4.4 State-of-the-art comparison
The integration of the CKWCNN classifier for MI detection has significant clinical implications, contributing to improvements in the diagnostic accuracy and patient care pathways. CKWCNN's capability of CKWCNN to analyze ECG signals for MI detection can enhance its accuracy beyond traditional methods. By autonomously learning and extracting intricate patterns from ECG data, the CKWCNN may identify subtle changes indicative of MI earlier than conventional techniques. This early detection can facilitate timely intervention, potentially lowering mortality and morbidity rates related to myocardial infarction. Integrating the CKWCNN into clinical workflows can serve as a valuable decision-support tool for healthcare professionals. By offering rapid and objective assessments of myocardial infarction risk through ECG analysis, the CKWCNN can aid clinicians in making timely and informed decisions regarding patient management, including initiating appropriate treatments or referrals to specialized care. The proposed CKWCNN for MI detection has the potential to transform clinical practice by improving diagnostic accuracy, enhancing clinical decision support, and reducing mortality and morbidity rates among patients. However, implementation challenges, such as variations in ECG signal quality, patient demographics, and clinical contexts, can affect CKWCNN's performance and generalizability of CKWCNNs across diverse populations and healthcare settings. To fully harness the CKWCNN's potential for enhancing patient care and outcomes in cardiology, we will address these barriers in the future through comprehensive validation, regulatory compliance, clinician education, and active stakeholder engagement.

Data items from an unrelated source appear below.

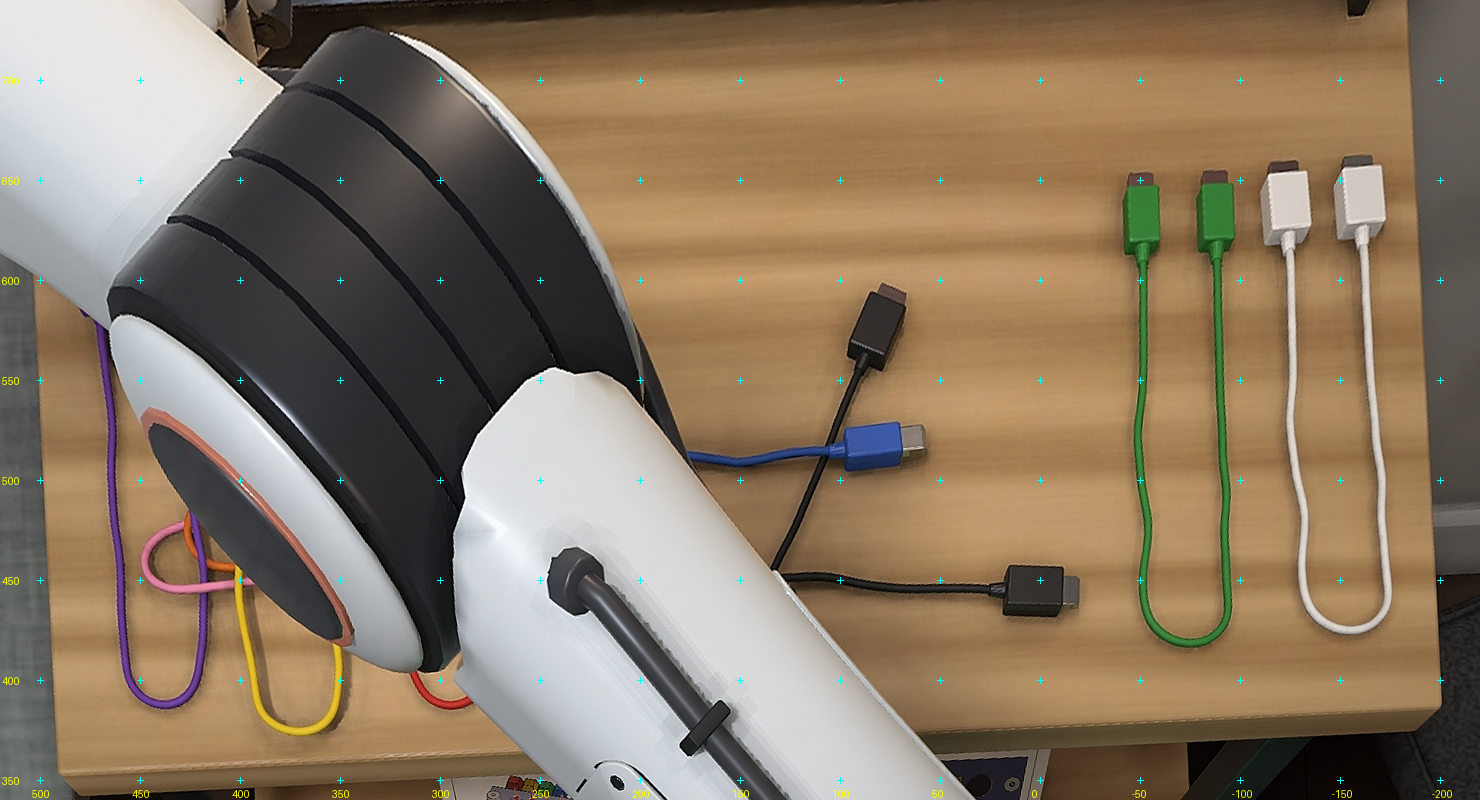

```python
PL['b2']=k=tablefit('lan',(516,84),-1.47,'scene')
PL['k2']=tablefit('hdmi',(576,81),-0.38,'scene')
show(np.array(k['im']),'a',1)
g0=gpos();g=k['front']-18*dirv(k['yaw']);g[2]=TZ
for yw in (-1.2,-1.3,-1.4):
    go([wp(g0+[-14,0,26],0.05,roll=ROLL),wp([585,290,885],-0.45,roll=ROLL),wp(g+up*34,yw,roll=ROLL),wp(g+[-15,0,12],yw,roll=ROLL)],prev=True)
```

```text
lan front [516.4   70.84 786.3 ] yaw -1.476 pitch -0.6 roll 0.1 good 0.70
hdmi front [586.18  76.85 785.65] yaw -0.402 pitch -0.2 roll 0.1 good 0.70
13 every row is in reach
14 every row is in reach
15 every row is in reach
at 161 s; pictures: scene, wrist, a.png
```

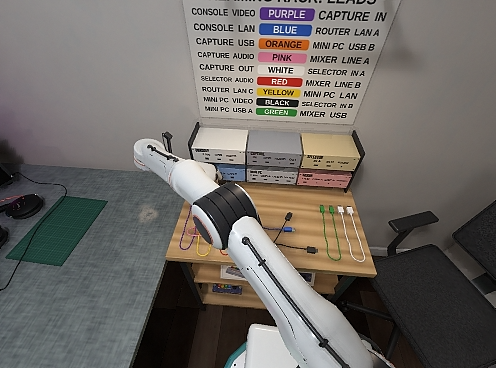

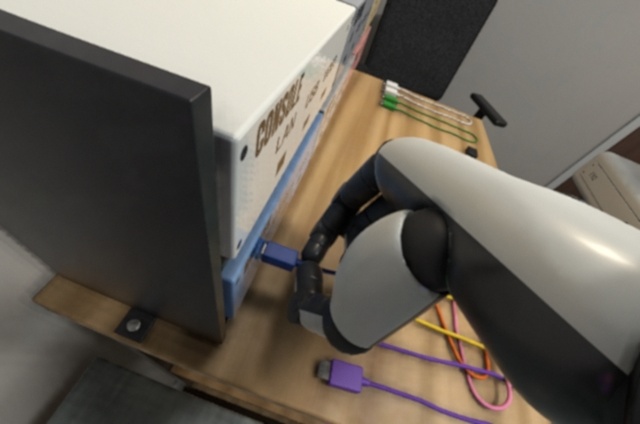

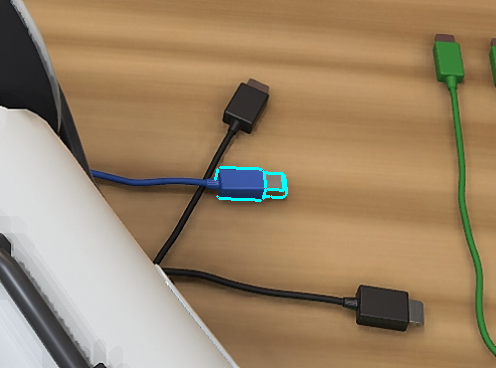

This work concentrates on the early detection of myocardial infarction (MI), which, when performed using the suggested CKWCNN Algorithm, has the potential to save lives worldwide. It is the delayed identification of an illness that is to blame for the decline in the sufferer's quality of life, as well as the value of life of those connected to the afflicted. It is of utmost importance to perform precise and prompt identification. The extraction and selection of features is an important step in the process of constructing a model. This is helpful in eliminating features that provide the least influence. The EMD-FWPSO and PCA solutions suggest this essential goal, each of which achieves global optimization to a commendable degree and represents a fresh method inside this industry. This method has been used to attain an accuracy that is very close to the ideal at every stage of life. The suggested effort will enhance categorization. Finally, the CKWCNN performance was compared to KNN, RF, and SVM in terms of recall, precision, F-measure, and accuracy. This study also reduced the classifier time complexity by employing deep-learning classifiers.